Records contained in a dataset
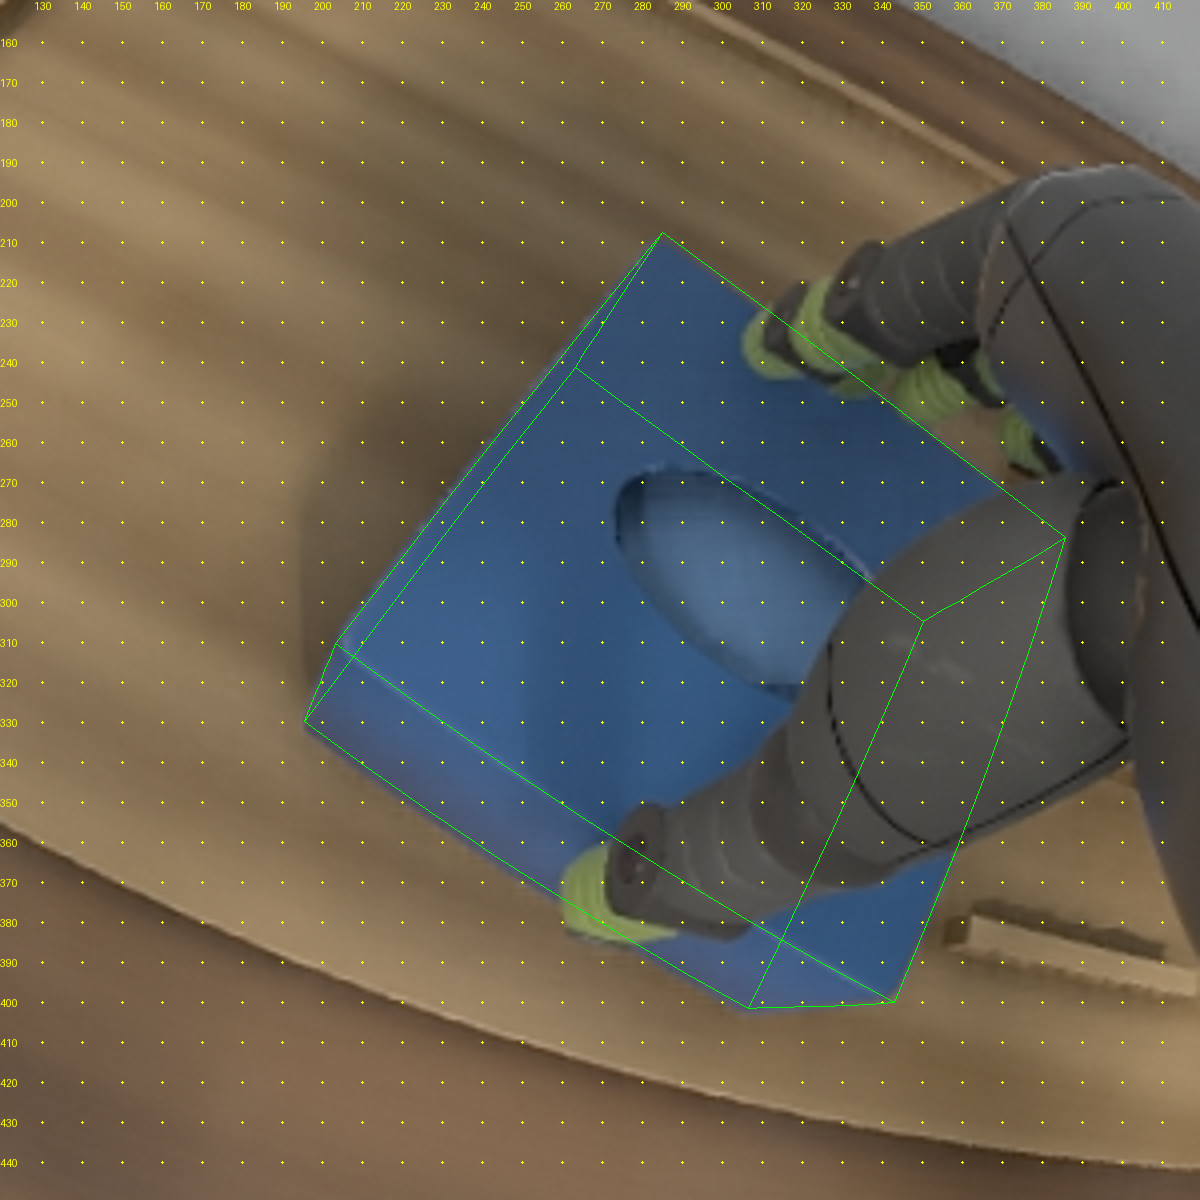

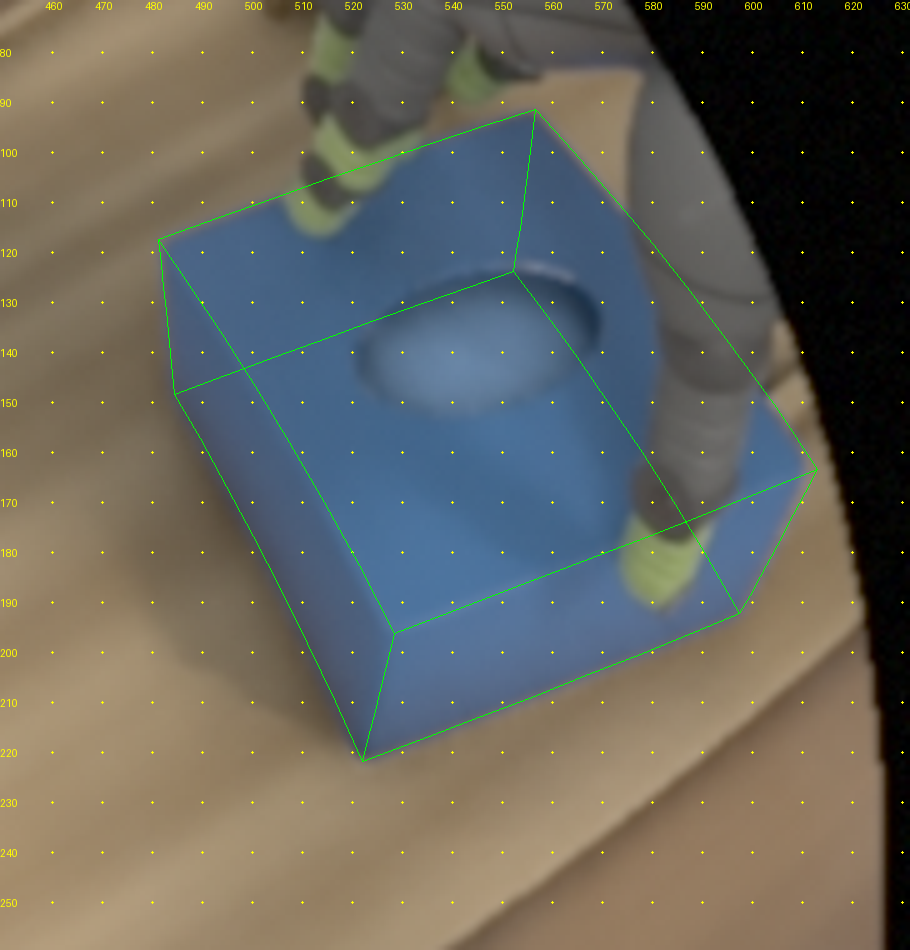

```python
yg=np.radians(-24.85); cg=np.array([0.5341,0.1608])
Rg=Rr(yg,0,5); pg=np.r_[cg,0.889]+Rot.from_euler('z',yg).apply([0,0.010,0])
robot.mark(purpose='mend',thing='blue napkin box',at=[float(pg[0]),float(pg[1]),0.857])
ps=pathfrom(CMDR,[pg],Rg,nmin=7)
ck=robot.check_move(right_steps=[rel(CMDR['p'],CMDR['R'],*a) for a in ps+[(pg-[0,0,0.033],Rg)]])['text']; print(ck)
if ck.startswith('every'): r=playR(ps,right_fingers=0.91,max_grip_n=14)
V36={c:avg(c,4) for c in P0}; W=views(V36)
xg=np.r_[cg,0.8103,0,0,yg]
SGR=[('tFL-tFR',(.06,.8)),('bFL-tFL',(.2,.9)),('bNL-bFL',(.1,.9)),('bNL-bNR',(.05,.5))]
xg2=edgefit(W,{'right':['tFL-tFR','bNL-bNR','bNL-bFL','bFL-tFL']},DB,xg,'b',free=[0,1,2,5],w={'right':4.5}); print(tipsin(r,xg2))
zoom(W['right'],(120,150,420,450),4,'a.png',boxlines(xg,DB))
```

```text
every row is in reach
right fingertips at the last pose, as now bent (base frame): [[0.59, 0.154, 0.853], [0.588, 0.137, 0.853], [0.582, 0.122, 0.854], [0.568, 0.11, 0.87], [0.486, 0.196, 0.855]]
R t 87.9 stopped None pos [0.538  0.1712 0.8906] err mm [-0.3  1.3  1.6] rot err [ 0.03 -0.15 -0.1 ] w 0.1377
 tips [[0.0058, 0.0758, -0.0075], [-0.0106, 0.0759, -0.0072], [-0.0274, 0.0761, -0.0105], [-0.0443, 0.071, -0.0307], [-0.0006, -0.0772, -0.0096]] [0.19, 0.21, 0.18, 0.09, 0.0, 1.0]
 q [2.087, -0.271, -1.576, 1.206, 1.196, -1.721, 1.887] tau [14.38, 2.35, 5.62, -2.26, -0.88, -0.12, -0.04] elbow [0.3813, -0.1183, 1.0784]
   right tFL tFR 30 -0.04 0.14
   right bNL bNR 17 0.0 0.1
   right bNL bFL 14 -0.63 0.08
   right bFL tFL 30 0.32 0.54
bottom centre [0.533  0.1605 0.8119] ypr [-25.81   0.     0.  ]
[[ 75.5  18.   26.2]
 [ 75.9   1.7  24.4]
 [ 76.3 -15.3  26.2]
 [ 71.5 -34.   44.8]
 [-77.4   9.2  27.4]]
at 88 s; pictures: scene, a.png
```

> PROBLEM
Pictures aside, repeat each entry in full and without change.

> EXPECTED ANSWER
```python
yg=np.radians(-24.85); cg=np.array([0.5341,0.1608])
Rg=Rr(yg,0,5); pg=np.r_[cg,0.889]+Rot.from_euler('z',yg).apply([0,0.010,0])
robot.mark(purpose='mend',thing='blue napkin box',at=[float(pg[0]),float(pg[1]),0.857])
ps=pathfrom(CMDR,[pg],Rg,nmin=7)
ck=robot.check_move(right_steps=[rel(CMDR['p'],CMDR['R'],*a) for a in ps+[(pg-[0,0,0.033],Rg)]])['text']; print(ck)
if ck.startswith('every'): r=playR(ps,right_fingers=0.91,max_grip_n=14)
V36={c:avg(c,4) for c in P0}; W=views(V36)
xg=np.r_[cg,0.8103,0,0,yg]
SGR=[('tFL-tFR',(.06,.8)),('bFL-tFL',(.2,.9)),('bNL-bFL',(.1,.9)),('bNL-bNR',(.05,.5))]
xg2=edgefit(W,{'right':['tFL-tFR','bNL-bNR','bNL-bFL','bFL-tFL']},DB,xg,'b',free=[0,1,2,5],w={'right':4.5}); print(tipsin(r,xg2))
zoom(W['right'],(120,150,420,450),4,'a.png',boxlines(xg,DB))
```

```text
every row is in reach
right fingertips at the last pose, as now bent (base frame): [[0.59, 0.154, 0.853], [0.588, 0.137, 0.853], [0.582, 0.122, 0.854], [0.568, 0.11, 0.87], [0.486, 0.196, 0.855]]
R t 87.9 stopped None pos [0.538  0.1712 0.8906] err mm [-0.3  1.3  1.6] rot err [ 0.03 -0.15 -0.1 ] w 0.1377
 tips [[0.0058, 0.0758, -0.0075], [-0.0106, 0.0759, -0.0072], [-0.0274, 0.0761, -0.0105], [-0.0443, 0.071, -0.0307], [-0.0006, -0.0772, -0.0096]] [0.19, 0.21, 0.18, 0.09, 0.0, 1.0]
 q [2.087, -0.271, -1.576, 1.206, 1.196, -1.721, 1.887] tau [14.38, 2.35, 5.62, -2.26, -0.88, -0.12, -0.04] elbow [0.3813, -0.1183, 1.0784]
   right tFL tFR 30 -0.04 0.14
   right bNL bNR 17 0.0 0.1
   right bNL bFL 14 -0.63 0.08
   right bFL tFL 30 0.32 0.54
bottom centre [0.533  0.1605 0.8119] ypr [-25.81   0.     0.  ]
[[ 75.5  18.   26.2]
 [ 75.9   1.7  24.4]
 [ 76.3 -15.3  26.2]
 [ 71.5 -34.   44.8]
 [-77.4   9.2  27.4]]
at 88 s; pictures: scene, a.png
```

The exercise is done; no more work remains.